Più di una maglia: l'epopea Messi tra hype incontrollato, sentimento e crisi nera
Si ragiona spesso del valore simbolico della maglia, la parola stessa viene spesa dai tifosi che intendono rimarcare il peso del club che trascende l'ego dei singoli giocatori (noi cantiamo solo per la maglia, appunto). E, considerandola invece come mero oggetto fisico, viene sfruttata dai giocatori per rappresentare stati d'animo di un momento: un bacio dopo il gol, una maglietta scagliata rabbiosamente a terra per frustrazione, dopo l'espulsione o al fischio finale di una sconfitta che brucia. Guai però a volare troppo in alto, perdendo il contatto con un piano altrettanto valido da cui osservare una maglia da calcio: il piano del merchandising, degli introiti, del ritorno potenzialmente gigantesco che un club può ricavare dalla vendita in massa delle divise dei beniamini dei tifosi.

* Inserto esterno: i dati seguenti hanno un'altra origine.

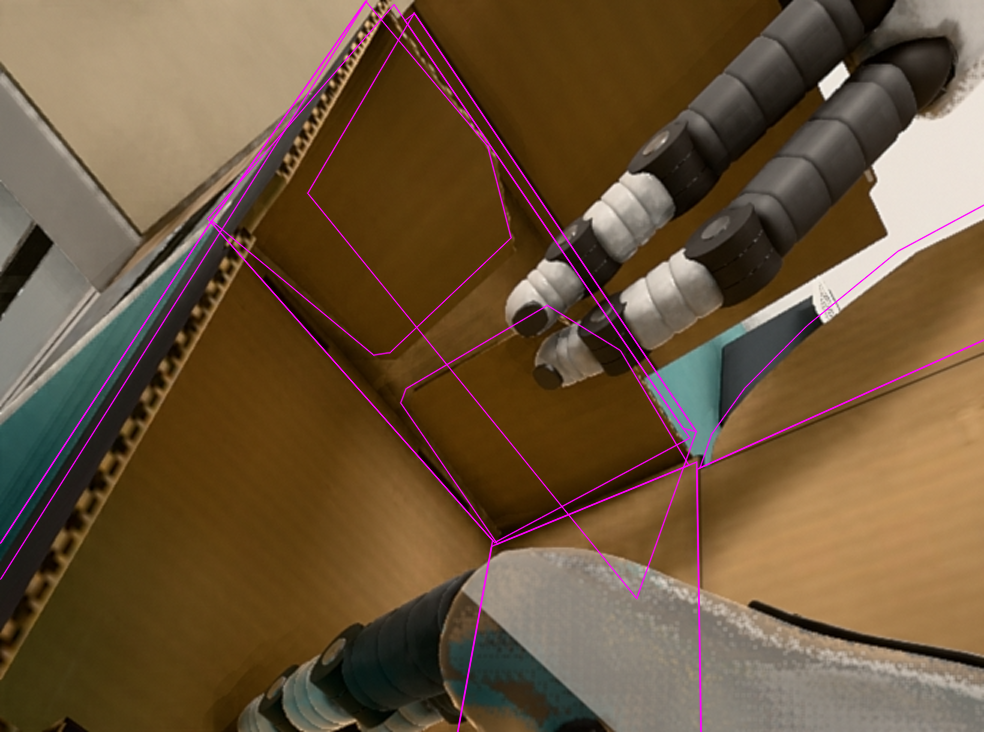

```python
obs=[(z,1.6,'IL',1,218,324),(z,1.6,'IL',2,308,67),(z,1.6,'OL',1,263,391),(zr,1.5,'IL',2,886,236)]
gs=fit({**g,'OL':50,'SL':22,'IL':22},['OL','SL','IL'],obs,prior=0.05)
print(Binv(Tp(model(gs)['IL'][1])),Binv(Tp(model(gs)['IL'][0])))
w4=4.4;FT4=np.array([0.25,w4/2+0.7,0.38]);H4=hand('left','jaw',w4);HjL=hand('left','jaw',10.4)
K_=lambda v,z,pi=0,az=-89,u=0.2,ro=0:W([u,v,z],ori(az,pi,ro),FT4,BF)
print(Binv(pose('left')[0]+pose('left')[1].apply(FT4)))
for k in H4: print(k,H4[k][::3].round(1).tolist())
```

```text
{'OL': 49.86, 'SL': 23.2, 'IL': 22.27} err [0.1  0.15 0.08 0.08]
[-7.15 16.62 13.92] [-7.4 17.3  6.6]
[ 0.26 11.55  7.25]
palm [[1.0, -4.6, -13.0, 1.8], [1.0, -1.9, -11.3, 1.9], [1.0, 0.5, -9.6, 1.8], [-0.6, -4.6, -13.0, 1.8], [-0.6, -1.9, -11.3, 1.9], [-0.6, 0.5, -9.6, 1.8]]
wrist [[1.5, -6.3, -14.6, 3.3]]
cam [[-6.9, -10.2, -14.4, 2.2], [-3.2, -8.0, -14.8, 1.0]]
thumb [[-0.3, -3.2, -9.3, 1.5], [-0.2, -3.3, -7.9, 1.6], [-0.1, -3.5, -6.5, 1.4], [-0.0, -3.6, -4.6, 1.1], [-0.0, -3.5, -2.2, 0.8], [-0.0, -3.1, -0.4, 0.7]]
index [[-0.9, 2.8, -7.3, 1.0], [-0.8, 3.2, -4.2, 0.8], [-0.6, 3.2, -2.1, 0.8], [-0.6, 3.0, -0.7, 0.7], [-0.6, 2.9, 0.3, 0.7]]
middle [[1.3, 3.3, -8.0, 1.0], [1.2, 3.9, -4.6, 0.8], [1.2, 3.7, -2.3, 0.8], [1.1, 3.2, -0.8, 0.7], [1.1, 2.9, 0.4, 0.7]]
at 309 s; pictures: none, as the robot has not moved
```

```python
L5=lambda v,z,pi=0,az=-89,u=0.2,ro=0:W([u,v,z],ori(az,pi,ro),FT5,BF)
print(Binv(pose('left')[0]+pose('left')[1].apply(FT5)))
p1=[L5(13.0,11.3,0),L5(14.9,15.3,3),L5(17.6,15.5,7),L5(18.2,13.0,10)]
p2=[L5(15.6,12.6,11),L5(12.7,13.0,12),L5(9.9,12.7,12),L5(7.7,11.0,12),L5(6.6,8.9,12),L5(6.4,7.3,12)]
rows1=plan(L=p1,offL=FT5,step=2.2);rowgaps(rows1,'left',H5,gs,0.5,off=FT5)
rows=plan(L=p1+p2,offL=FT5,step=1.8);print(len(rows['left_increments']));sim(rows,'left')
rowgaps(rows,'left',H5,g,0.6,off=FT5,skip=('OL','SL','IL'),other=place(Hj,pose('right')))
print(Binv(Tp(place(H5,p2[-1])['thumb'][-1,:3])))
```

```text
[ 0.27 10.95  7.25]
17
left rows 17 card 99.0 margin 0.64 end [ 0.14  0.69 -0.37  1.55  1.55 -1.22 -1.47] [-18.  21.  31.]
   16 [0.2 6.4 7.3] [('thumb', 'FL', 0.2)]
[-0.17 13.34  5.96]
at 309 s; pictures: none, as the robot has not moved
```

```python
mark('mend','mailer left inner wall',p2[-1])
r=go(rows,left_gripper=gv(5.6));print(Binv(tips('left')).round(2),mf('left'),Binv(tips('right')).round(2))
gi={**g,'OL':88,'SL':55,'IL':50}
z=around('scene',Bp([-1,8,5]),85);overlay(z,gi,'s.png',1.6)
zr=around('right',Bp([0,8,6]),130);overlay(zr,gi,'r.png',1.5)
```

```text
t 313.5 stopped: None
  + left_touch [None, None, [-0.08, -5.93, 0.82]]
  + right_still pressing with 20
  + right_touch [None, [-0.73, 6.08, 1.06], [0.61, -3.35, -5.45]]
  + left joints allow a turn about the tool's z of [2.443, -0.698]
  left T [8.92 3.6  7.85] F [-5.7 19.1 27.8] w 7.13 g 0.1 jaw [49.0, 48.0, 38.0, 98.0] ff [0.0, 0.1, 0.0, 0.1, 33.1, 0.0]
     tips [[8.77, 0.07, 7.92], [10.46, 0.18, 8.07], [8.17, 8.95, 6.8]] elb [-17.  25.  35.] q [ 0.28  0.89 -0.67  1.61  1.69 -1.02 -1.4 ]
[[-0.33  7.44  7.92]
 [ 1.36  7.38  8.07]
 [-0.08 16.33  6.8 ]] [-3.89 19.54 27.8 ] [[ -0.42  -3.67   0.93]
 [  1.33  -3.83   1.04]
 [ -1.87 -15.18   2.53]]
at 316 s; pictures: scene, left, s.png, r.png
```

La vicenda che ha Lionel Messi al centro, l'epocale divorzio dal Barcellona e discusso approdo al Paris Saint Germain, permette anche di comprendere al meglio quanto una maglia possa elevarsi a simbolo, sì, ma possa anche generare un mastodontico giro d'affari, mettendo in crisi chi perde una risorsa e facendo al contempo sfregare le mani a chi questa risorsa la accoglie. Una risorsa, appunto: non soltanto un campione, artefice di magie sul campo e marcatore di gol in serie, ma un patrimonio vero e proprio, come potrebbe essere un nuovo stadio, un centro sportivo all'avanguardia, persino di più. Non si tratta solo di affari, si tratta anche del mito che si alimenta e che sconfina sui social come per strada, che gonfia oltre l'inverosimile i contorni dell'hype in rete (sempre pronto ad accendersi, a imbizzarrirsi).

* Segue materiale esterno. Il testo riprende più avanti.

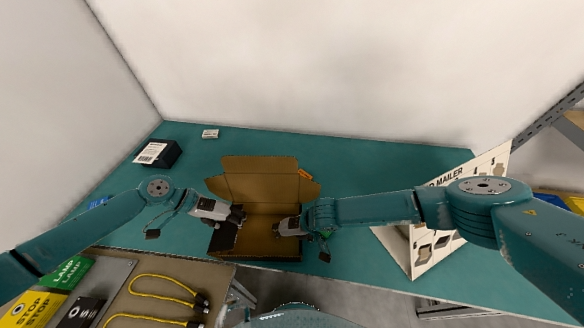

Un discorso che, non è una novità, finisce talvolta per generare mostri o per partorire schegge impazzite e fuori controllo: su tutte, in questo caso, la voce di vendite della maglietta del PSG di Leo Messi che avrebbero superato quota 800mila nell'arco di poche ore. 800mila: significherebbe ripagare abbondantemente l'ingaggio dell'argentino, rendere nullo l'impatto economico del suo arrivo, significherebbe fantascienza. Infatti di questo si tratta: FranceNewsLive ha provato a sincerarsene, scoprendo che (in assenza di dati ufficiali del PSG) le vendite della maglia di Messi sono sì destinate a superare ogni record ma non certo ad allontanarsi a tal punto dai numeri generalmente prodotti dal club francese. Basti pensare che, nell'anno dell'arrivo di Neymar a Parigi, il club riuscì a vendere 900mila maglie nell'intero arco della stagione e circa 10mila il primo giorno dell'arrivo dal Barcellona dello stesso Neymar.

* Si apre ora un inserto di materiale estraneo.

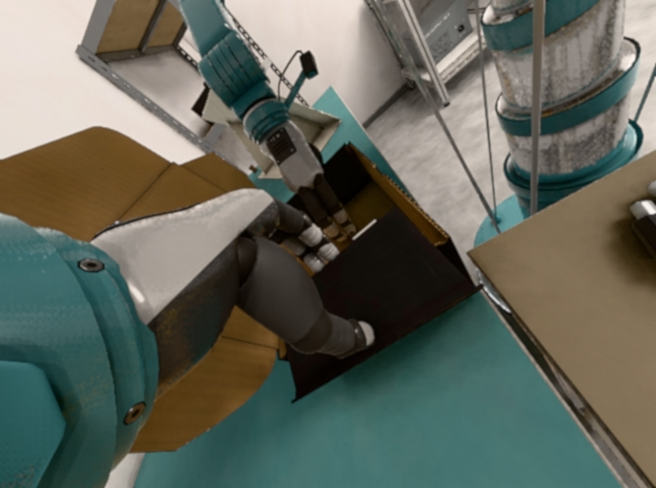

Resta comunque impressionante l'impatto di Messi sul merchandising in casa PSG, anche spostandoci per un momento dalla divisa da gioco ufficiale griffata Nike: la maglia Ici c'est Paris, indossata da Messi al momento del primo saluto ai suoi nuovi tifosi, è andata a ruba e, spiega France Bleu, sarà presto rimesso a disposizione di chi vorrà acquistarlo (per 25 euro). Poco ideale e molto concreto, d'altro canto, è quel che accade e che accadrà a Barcellona: la Nike aveva già consegnato ai Blaugrana un importante numero di maglie col nome di Messi sulle spalle e col numero 10, tutti prodotti che dovranno essere rispediti al mittente. E in un momento così critico per le casse del club catalano diventa infausta anche l'idea di un crollo a livello di merchandising: 8 maglie vendute su 10 erano di Messi, secondo Marca una stima realistica del calo dei ricavi da parte del Barcellona si attesta tra i 20 e i 30 milioni di euro. I Blaugrana sperano di limitare i danni vendendo finché sarà possibile la nuova maglia col nome di Messi sulle spalle e potranno farlo fino al primo ottobre: dopo quella data non sarà più lecito, online o negli store fisici, abbinare il nome dell'argentino alla maglia del club catalano. La parola fine sul sentimento e sui guadagni, sipario su tutto quel che una maglia può portare con sé.